Surely the point of s19 is to actually move a human being from one place to another - not to engage in theoretical bureaucracy with a view to easing costs and making re-admission easier once the patient turns up?!

Nothing prevents the Trust working quickly upon re-detention to mean the patient is taken somewhere other than the private hospital.

Jones MHA Manual does state there is nothing preventing the H4 transfer authority being completed whilst the patient is AWOL but physical admission of the patient will need to take place to the hospital named in part 1 of the form within 28 days of the form being completed (signed/dated). There is also nothing explicit within the MHA or Code that says the patient can’t then be taken to the hospital named in part 1 of the H4 within 28 days/or before the s2 expires (by those authorised to do so) and then for the receiving hospital to receipt the patients physical admission by completing part 2 of the H4 and sending a copy to the original detaining authority.
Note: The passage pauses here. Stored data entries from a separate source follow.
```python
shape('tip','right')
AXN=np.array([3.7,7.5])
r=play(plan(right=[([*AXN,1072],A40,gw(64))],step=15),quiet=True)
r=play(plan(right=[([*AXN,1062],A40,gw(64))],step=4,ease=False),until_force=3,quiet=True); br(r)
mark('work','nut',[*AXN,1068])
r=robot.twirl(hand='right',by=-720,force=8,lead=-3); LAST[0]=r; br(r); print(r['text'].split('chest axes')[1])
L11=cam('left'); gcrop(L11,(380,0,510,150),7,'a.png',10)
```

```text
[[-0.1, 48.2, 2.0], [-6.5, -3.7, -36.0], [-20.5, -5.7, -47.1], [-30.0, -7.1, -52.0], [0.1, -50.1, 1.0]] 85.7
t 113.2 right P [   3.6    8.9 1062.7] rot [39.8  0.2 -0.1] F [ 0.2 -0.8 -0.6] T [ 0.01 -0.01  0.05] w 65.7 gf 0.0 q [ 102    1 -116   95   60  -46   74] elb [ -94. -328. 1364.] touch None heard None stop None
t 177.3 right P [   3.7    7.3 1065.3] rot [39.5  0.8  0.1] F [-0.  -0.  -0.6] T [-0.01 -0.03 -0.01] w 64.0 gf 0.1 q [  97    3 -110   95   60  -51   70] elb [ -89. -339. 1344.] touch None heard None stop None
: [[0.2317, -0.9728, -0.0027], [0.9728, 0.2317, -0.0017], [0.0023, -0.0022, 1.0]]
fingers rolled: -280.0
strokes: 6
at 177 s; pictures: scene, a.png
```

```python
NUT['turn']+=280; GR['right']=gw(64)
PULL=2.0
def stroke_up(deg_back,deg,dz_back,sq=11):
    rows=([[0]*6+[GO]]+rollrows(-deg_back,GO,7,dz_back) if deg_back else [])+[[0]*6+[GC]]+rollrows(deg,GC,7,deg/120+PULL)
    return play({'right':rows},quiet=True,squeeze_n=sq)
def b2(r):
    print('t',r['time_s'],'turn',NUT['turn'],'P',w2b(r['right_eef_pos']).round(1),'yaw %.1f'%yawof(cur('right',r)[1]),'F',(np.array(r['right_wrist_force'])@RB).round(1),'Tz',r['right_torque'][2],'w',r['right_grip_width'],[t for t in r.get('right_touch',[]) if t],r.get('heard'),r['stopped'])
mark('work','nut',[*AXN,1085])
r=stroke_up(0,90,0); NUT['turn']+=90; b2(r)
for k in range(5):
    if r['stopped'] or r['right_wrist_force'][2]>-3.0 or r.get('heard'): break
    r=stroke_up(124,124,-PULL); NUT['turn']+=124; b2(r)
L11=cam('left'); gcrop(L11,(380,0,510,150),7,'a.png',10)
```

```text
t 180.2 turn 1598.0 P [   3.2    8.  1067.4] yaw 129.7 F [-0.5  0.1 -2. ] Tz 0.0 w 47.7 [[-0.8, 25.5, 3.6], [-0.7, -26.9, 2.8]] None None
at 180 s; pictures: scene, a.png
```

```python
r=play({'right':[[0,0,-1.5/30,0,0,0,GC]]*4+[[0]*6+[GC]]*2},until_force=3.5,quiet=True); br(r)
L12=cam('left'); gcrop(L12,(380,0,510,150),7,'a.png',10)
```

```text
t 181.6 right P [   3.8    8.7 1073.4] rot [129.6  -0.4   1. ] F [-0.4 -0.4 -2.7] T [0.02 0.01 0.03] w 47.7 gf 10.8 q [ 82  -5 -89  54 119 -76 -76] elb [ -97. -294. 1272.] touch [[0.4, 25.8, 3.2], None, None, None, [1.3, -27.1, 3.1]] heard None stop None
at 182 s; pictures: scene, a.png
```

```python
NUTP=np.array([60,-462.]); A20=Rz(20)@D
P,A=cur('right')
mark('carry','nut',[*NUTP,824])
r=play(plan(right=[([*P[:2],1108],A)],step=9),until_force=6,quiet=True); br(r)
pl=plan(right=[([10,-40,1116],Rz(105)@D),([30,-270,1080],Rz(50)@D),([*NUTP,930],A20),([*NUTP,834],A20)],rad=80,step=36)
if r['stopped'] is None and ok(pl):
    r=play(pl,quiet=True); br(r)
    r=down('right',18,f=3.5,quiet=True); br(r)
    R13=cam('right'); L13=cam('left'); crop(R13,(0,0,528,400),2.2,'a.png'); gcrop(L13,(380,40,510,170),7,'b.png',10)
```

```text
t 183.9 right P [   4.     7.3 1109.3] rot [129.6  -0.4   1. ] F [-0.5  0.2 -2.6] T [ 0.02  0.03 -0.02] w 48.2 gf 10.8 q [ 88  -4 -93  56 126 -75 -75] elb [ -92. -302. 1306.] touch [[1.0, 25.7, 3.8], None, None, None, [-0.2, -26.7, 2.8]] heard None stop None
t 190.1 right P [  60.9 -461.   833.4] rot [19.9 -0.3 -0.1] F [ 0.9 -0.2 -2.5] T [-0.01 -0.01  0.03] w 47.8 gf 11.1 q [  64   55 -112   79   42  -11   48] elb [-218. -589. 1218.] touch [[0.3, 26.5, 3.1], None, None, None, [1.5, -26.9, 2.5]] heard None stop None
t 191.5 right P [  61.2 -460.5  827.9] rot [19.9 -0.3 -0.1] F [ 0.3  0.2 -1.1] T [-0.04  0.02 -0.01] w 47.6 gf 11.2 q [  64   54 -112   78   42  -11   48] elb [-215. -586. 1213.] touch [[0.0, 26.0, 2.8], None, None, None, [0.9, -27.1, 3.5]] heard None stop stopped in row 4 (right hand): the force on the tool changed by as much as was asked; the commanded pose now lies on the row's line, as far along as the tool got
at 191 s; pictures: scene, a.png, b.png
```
Firstly it is not for the ICB to state that they want the patient discharged on the basis of costs. If s.23 has not be invoked nor any Manager’s Hearing or MHRT. Then the patient continues to require assessment/treatment.

I have know patients to be discharged in their absence if they cannot be tracked/supervised.

For H4, you will need the physical body. No hospital will be accepting a patient if there is nothing for them to accept but a piece of paper. Besides, if a patient has gone AWOL, their risk factor has also risen. There maybe a question of a requirement of one-to-one or a more secure facility depending on the circumstances or context of how the patient went AWOL in the first place.